There are two sensible things that might be meant by 'seeing the entire Earth':

  • one is that the Earth would be visible in the field of view of a human eye;
  • the other is that you can see a given amount of of the globe, where that amount presumably approaches $1/2$ sufficiently closely.

Both of these depend on definitions which the question doesn't provide: what is the field of view of the human eye assumed to be? how much of the Earth counts as close enough to half? Both of these questions have answers which are not obvious. For instance, the human field of view in some sense is more than $180^\circ$ horizontally: if you stand on the surface of the planet and look down then, in principle, you can see both horizons. But that's probably not a useful definition.

So without those definitions here is how to work out the values you need.
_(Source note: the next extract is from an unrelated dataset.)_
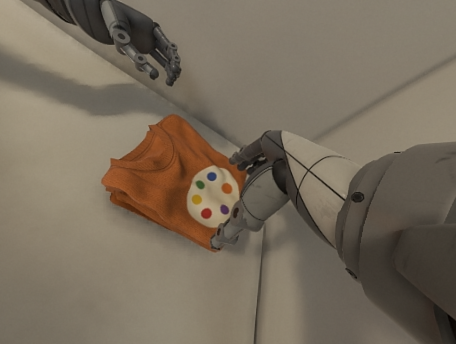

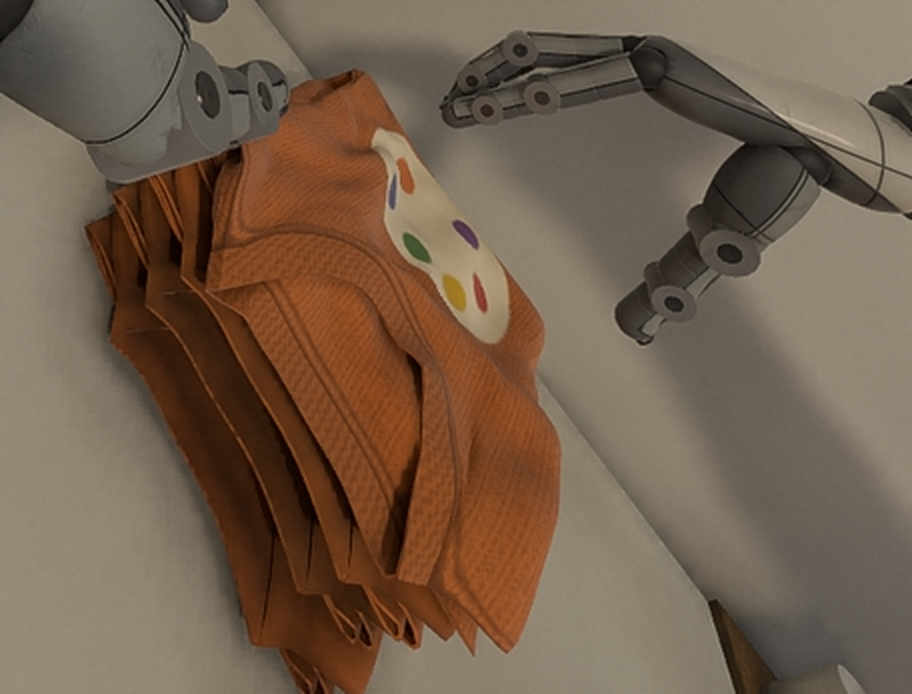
If you assume that you have reached a height $h$ above the surface, and the radius of the Earth is $R$, then the angle subtended by the Earth is

$$\theta = 2 \sin^{-1}\frac{R}{R + h}$$

In other words, for a given angle of vision, $\theta$, then you need to reach a height $h$ of

$$h = R\left(\frac{1}{\sin\left(\frac{\theta}{2}\right)} - 1\right)$$

for the Earth to be in your field of view.

Wikipedia says that the binocular field of view for humans is about $114^\circ$ (with more than that vertically, so this is the critical limit). So if we assume $R = 6371\,\mathrm{km}$ then in order to be able to see the Earth, in binocular vision, you need

$$h = 1226\,\mathrm{km}$$

The other question is: at a given height, $h$, what fraction, $\alpha$, of the surface can you see? This turns out to have a remarkably simple form:

$$\alpha = \frac{1}{2}\left(1 - \frac{R}{R + h}\right)$$

Well we can rearrange this to give $h$ in terms of $\alpha$:

$$h = R\left(\frac{1}{1-2\alpha} - 1\right)$$

So now, if you specify $\alpha$ you can read off $h$.

At $h=603\,\mathrm{km}$, the first expression above gives

$$\alpha = 0.081$$

In other words, at the point where the Earth is visible as a whole to a human in binocular vision, they can see a little under 10% of the surface at a time.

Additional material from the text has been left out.